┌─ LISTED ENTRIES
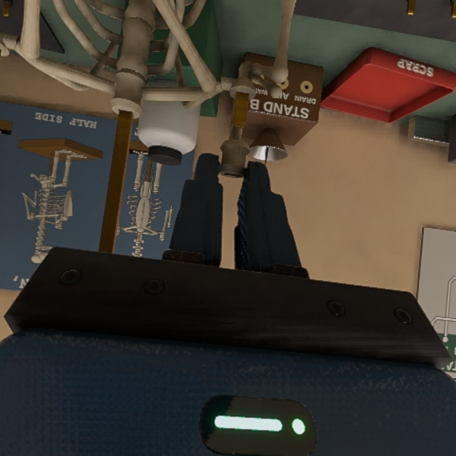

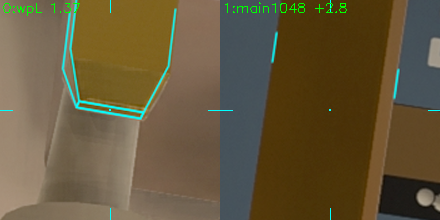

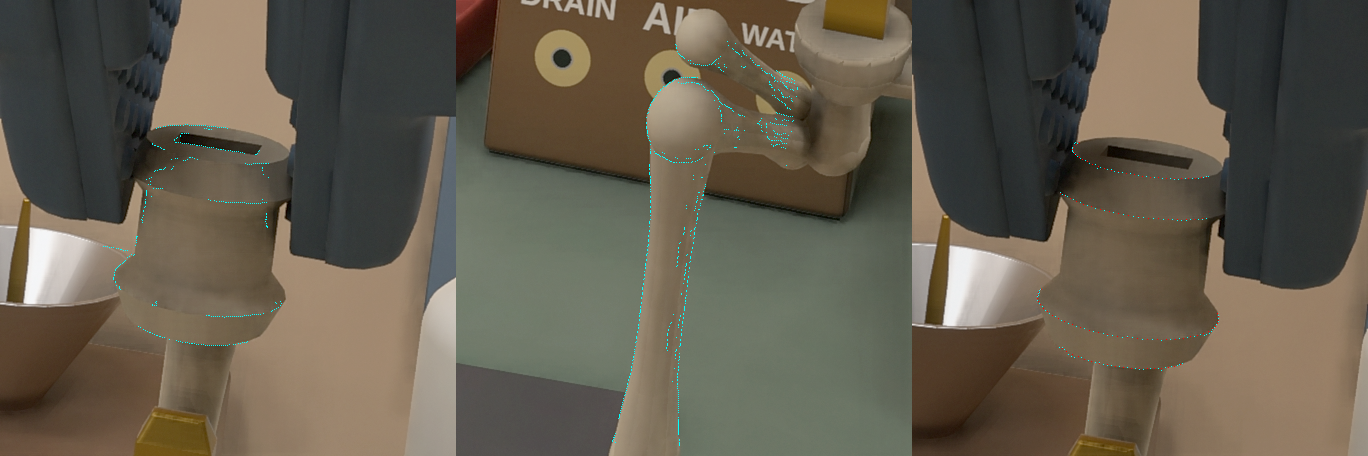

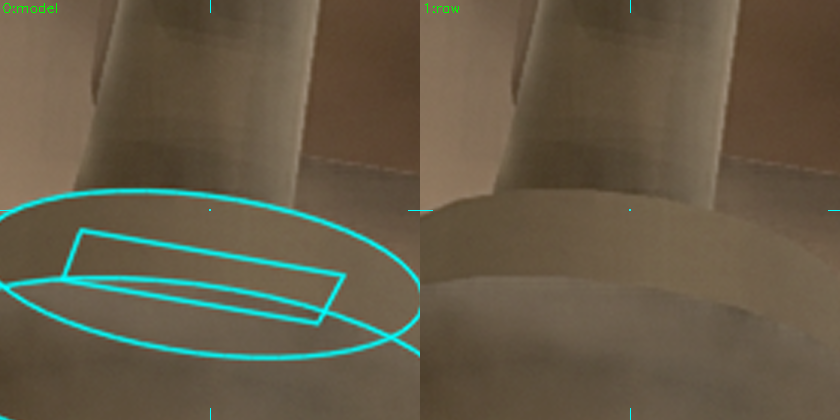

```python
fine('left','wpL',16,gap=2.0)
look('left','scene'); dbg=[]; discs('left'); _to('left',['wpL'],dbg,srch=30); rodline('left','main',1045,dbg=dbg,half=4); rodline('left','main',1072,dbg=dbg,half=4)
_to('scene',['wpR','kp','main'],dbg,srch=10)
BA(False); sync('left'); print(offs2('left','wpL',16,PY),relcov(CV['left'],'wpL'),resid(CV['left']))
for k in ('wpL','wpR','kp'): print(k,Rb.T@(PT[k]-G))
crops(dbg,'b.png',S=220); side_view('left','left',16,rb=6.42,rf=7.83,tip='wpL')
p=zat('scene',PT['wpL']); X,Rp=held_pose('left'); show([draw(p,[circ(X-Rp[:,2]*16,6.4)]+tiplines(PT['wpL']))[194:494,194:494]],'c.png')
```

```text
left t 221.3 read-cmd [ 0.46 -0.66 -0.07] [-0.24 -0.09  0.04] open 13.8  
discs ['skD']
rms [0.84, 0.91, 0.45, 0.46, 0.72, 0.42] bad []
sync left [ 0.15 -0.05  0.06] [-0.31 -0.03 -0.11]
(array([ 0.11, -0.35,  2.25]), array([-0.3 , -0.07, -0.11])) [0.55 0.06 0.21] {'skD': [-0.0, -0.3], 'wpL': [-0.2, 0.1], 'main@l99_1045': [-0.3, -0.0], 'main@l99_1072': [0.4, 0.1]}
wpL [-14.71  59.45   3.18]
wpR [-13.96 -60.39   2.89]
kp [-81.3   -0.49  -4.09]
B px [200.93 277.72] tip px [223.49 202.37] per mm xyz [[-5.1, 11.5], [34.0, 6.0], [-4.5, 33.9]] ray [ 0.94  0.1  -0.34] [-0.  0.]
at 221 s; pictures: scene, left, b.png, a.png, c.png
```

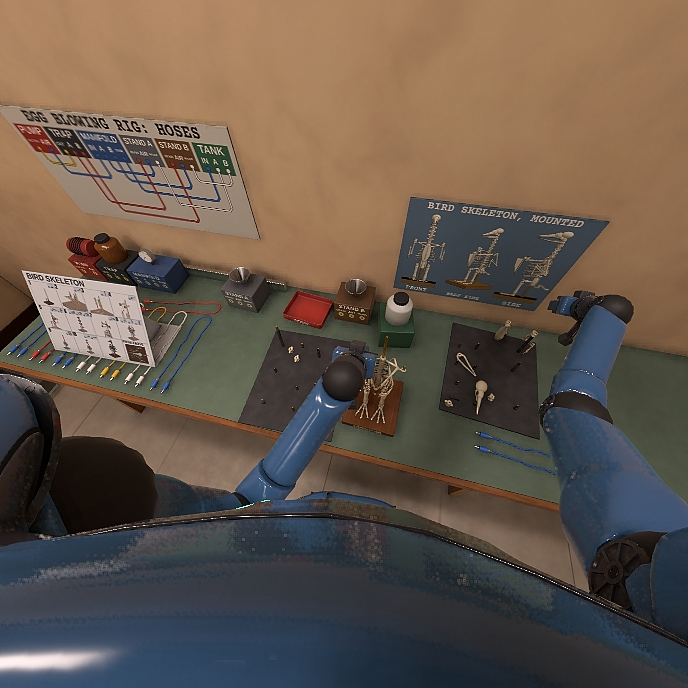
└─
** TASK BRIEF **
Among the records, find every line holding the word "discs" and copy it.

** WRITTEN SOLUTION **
look('left','scene'); dbg=[]; discs('left'); _to('left',['wpL'],dbg,srch=30); rodline('left','main',1045,dbg=dbg,half=4); rodline('left','main',1072,dbg=dbg,half=4)
discs ['skD']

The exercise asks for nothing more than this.